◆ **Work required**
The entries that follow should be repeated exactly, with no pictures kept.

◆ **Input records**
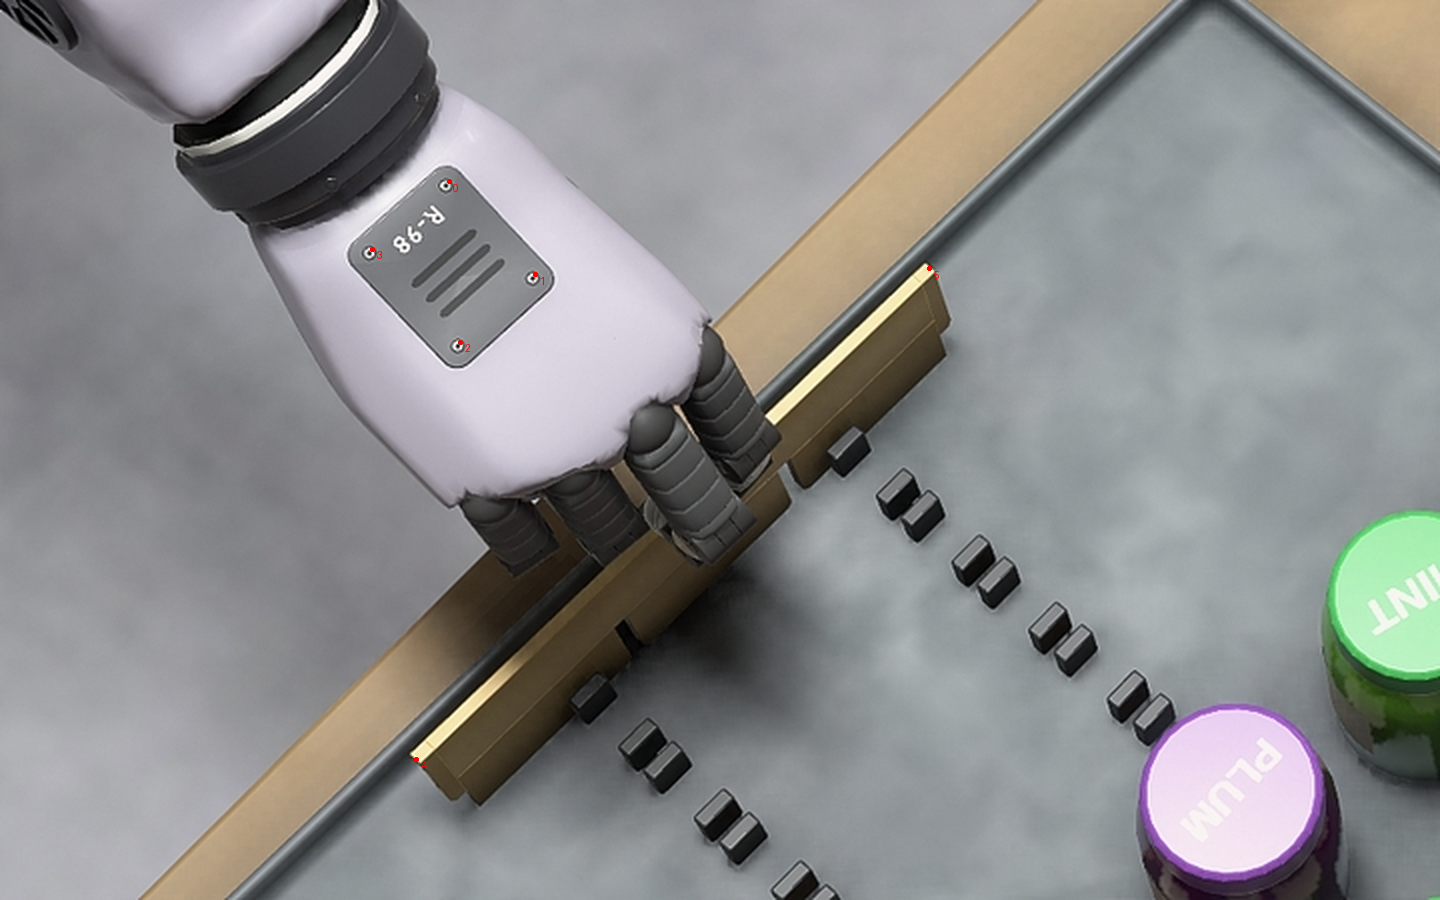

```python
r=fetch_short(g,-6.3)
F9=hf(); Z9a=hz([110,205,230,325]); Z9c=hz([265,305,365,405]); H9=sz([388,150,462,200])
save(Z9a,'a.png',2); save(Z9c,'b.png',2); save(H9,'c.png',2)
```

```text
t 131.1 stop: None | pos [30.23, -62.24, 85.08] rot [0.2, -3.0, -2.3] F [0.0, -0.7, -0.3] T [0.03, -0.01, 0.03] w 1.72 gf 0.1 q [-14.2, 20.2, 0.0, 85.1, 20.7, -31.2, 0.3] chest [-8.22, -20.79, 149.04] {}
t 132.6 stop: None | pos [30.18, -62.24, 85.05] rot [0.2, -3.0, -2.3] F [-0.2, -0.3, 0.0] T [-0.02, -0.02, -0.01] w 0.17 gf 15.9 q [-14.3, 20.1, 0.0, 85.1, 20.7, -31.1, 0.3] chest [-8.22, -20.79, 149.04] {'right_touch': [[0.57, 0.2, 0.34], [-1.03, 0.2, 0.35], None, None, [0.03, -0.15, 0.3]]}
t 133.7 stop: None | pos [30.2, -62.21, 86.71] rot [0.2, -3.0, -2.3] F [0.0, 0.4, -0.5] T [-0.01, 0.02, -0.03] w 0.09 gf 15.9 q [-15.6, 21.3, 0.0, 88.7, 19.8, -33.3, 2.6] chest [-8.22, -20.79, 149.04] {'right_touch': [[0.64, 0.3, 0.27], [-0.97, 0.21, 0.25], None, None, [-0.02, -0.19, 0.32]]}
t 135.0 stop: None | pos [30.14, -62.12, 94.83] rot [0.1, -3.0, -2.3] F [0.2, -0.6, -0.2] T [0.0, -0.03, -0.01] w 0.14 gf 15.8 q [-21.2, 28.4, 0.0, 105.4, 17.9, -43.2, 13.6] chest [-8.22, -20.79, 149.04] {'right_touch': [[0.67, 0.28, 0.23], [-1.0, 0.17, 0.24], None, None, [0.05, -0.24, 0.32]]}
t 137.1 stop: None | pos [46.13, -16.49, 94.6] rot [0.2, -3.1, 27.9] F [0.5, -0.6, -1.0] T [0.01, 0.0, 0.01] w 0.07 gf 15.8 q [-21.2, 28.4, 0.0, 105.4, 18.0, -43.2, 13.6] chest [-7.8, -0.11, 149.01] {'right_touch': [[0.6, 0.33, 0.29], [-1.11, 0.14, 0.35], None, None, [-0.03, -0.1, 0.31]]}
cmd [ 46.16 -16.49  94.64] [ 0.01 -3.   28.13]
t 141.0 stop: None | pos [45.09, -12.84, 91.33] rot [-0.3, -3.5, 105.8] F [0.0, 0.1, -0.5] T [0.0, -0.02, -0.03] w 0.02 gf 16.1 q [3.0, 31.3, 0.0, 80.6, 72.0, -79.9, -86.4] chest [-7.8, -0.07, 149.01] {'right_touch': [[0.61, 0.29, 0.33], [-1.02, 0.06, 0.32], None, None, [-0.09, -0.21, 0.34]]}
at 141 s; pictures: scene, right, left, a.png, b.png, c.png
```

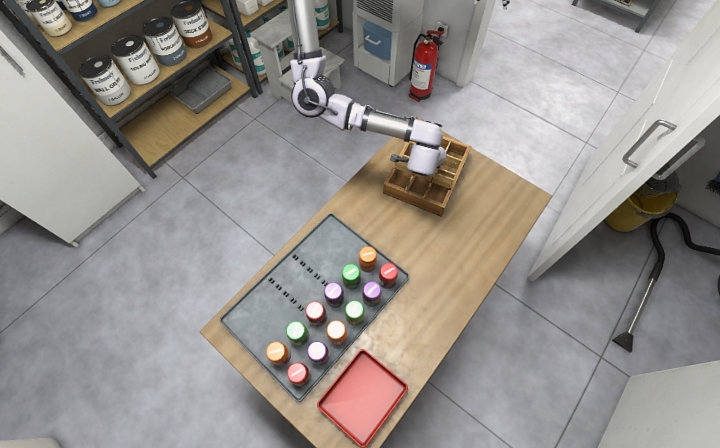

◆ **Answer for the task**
```python
r=fetch_short(g,-6.3)
F9=hf(); Z9a=hz([110,205,230,325]); Z9c=hz([265,305,365,405]); H9=sz([388,150,462,200])
save(Z9a,'a.png',2); save(Z9c,'b.png',2); save(H9,'c.png',2)
```

```text
t 131.1 stop: None | pos [30.23, -62.24, 85.08] rot [0.2, -3.0, -2.3] F [0.0, -0.7, -0.3] T [0.03, -0.01, 0.03] w 1.72 gf 0.1 q [-14.2, 20.2, 0.0, 85.1, 20.7, -31.2, 0.3] chest [-8.22, -20.79, 149.04] {}
t 132.6 stop: None | pos [30.18, -62.24, 85.05] rot [0.2, -3.0, -2.3] F [-0.2, -0.3, 0.0] T [-0.02, -0.02, -0.01] w 0.17 gf 15.9 q [-14.3, 20.1, 0.0, 85.1, 20.7, -31.1, 0.3] chest [-8.22, -20.79, 149.04] {'right_touch': [[0.57, 0.2, 0.34], [-1.03, 0.2, 0.35], None, None, [0.03, -0.15, 0.3]]}
t 133.7 stop: None | pos [30.2, -62.21, 86.71] rot [0.2, -3.0, -2.3] F [0.0, 0.4, -0.5] T [-0.01, 0.02, -0.03] w 0.09 gf 15.9 q [-15.6, 21.3, 0.0, 88.7, 19.8, -33.3, 2.6] chest [-8.22, -20.79, 149.04] {'right_touch': [[0.64, 0.3, 0.27], [-0.97, 0.21, 0.25], None, None, [-0.02, -0.19, 0.32]]}
t 135.0 stop: None | pos [30.14, -62.12, 94.83] rot [0.1, -3.0, -2.3] F [0.2, -0.6, -0.2] T [0.0, -0.03, -0.01] w 0.14 gf 15.8 q [-21.2, 28.4, 0.0, 105.4, 17.9, -43.2, 13.6] chest [-8.22, -20.79, 149.04] {'right_touch': [[0.67, 0.28, 0.23], [-1.0, 0.17, 0.24], None, None, [0.05, -0.24, 0.32]]}
t 137.1 stop: None | pos [46.13, -16.49, 94.6] rot [0.2, -3.1, 27.9] F [0.5, -0.6, -1.0] T [0.01, 0.0, 0.01] w 0.07 gf 15.8 q [-21.2, 28.4, 0.0, 105.4, 18.0, -43.2, 13.6] chest [-7.8, -0.11, 149.01] {'right_touch': [[0.6, 0.33, 0.29], [-1.11, 0.14, 0.35], None, None, [-0.03, -0.1, 0.31]]}
cmd [ 46.16 -16.49  94.64] [ 0.01 -3.   28.13]
t 141.0 stop: None | pos [45.09, -12.84, 91.33] rot [-0.3, -3.5, 105.8] F [0.0, 0.1, -0.5] T [0.0, -0.02, -0.03] w 0.02 gf 16.1 q [3.0, 31.3, 0.0, 80.6, 72.0, -79.9, -86.4] chest [-7.8, -0.07, 149.01] {'right_touch': [[0.61, 0.29, 0.33], [-1.02, 0.06, 0.32], None, None, [-0.09, -0.21, 0.34]]}
at 141 s; pictures: scene, right, left, a.png, b.png, c.png
```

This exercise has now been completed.